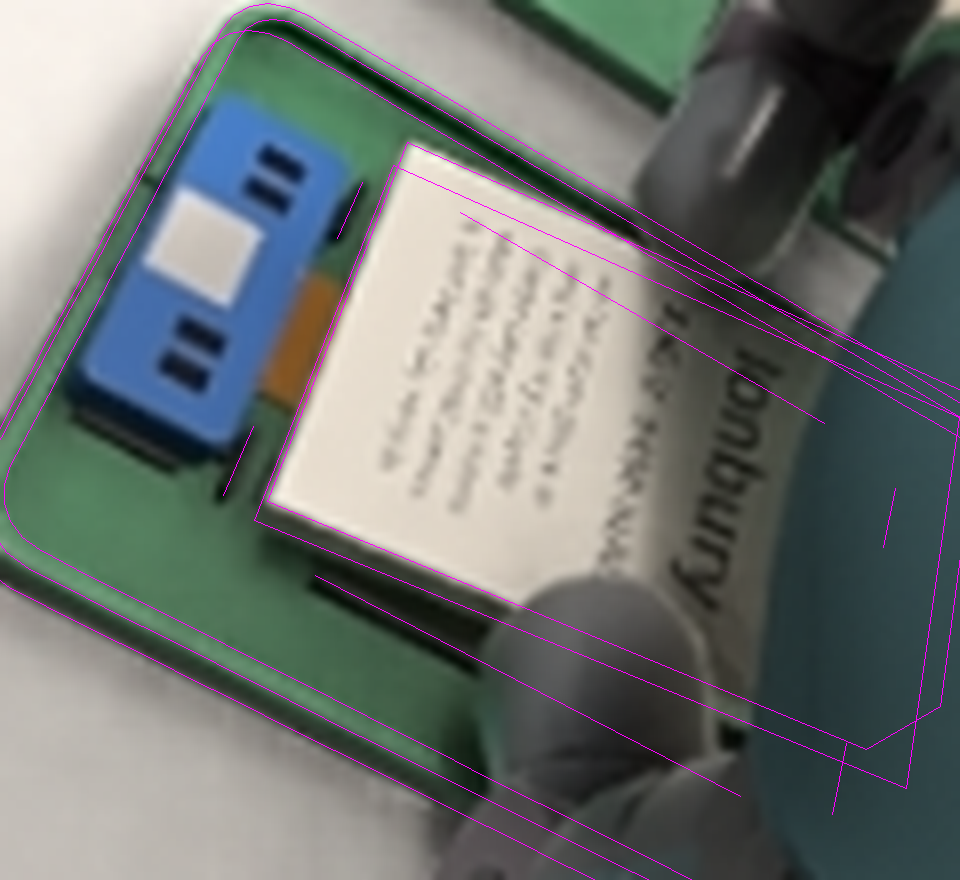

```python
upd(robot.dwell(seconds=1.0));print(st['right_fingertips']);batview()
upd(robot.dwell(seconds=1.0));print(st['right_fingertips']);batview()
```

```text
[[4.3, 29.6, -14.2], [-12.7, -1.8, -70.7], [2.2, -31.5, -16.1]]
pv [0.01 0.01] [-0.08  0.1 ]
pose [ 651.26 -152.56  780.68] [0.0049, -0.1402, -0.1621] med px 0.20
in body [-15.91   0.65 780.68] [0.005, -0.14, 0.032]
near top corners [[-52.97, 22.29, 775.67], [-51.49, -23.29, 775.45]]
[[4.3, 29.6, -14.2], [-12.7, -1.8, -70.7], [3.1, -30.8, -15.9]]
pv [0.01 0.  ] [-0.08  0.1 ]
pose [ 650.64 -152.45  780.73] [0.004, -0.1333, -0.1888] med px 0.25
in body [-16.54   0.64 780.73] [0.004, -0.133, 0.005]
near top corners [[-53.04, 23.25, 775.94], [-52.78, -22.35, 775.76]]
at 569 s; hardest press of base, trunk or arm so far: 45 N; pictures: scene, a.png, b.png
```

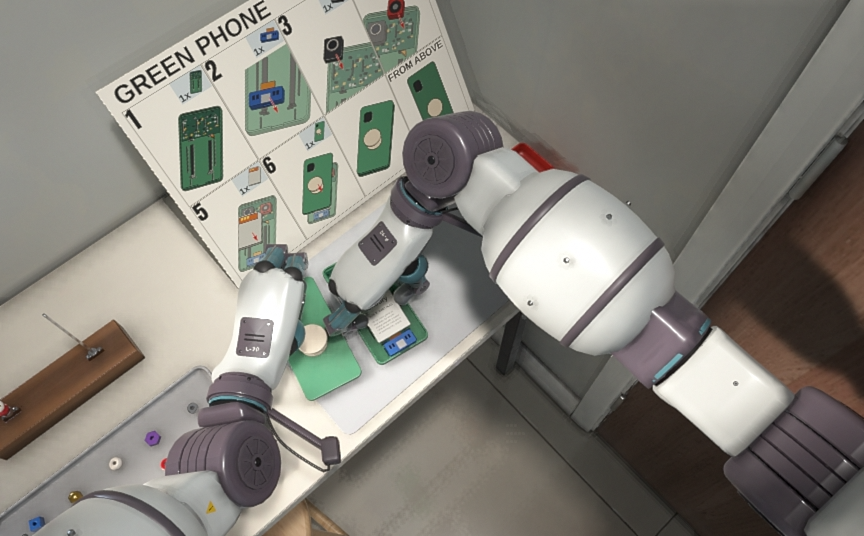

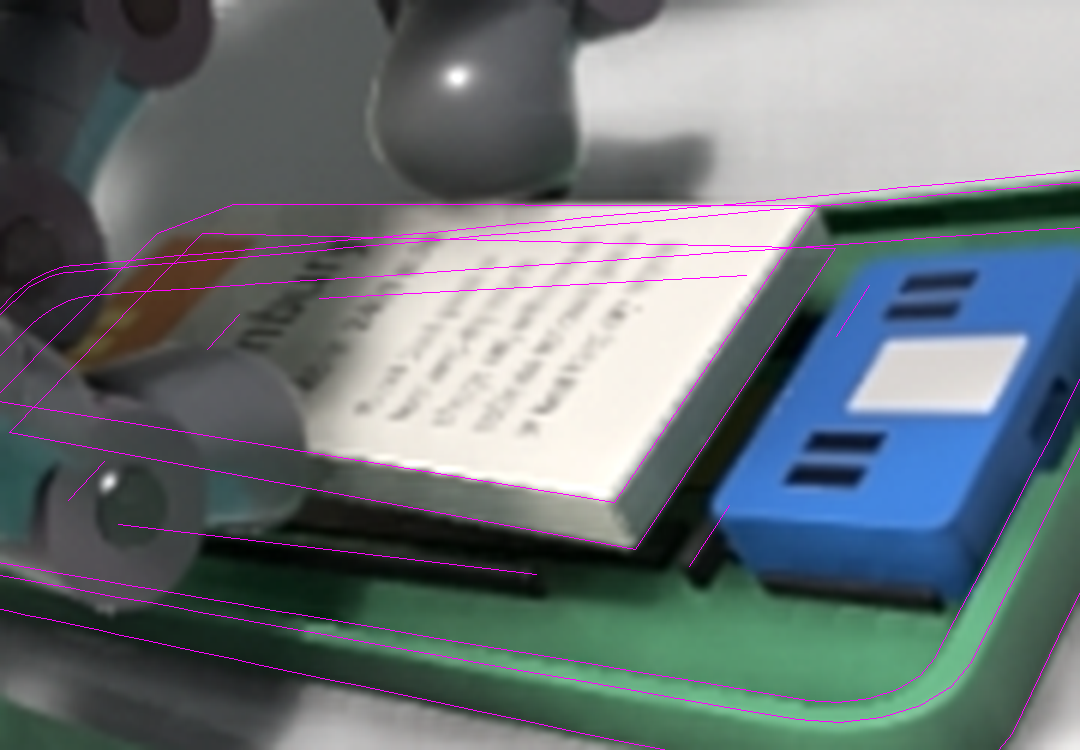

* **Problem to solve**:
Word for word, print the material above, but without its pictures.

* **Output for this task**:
```python
upd(robot.dwell(seconds=1.0));print(st['right_fingertips']);batview()
upd(robot.dwell(seconds=1.0));print(st['right_fingertips']);batview()
```

```text
[[4.3, 29.6, -14.2], [-12.7, -1.8, -70.7], [2.2, -31.5, -16.1]]
pv [0.01 0.01] [-0.08  0.1 ]
pose [ 651.26 -152.56  780.68] [0.0049, -0.1402, -0.1621] med px 0.20
in body [-15.91   0.65 780.68] [0.005, -0.14, 0.032]
near top corners [[-52.97, 22.29, 775.67], [-51.49, -23.29, 775.45]]
[[4.3, 29.6, -14.2], [-12.7, -1.8, -70.7], [3.1, -30.8, -15.9]]
pv [0.01 0.  ] [-0.08  0.1 ]
pose [ 650.64 -152.45  780.73] [0.004, -0.1333, -0.1888] med px 0.25
in body [-16.54   0.64 780.73] [0.004, -0.133, 0.005]
near top corners [[-53.04, 23.25, 775.94], [-52.78, -22.35, 775.76]]
at 569 s; hardest press of base, trunk or arm so far: 45 N; pictures: scene, a.png, b.png
```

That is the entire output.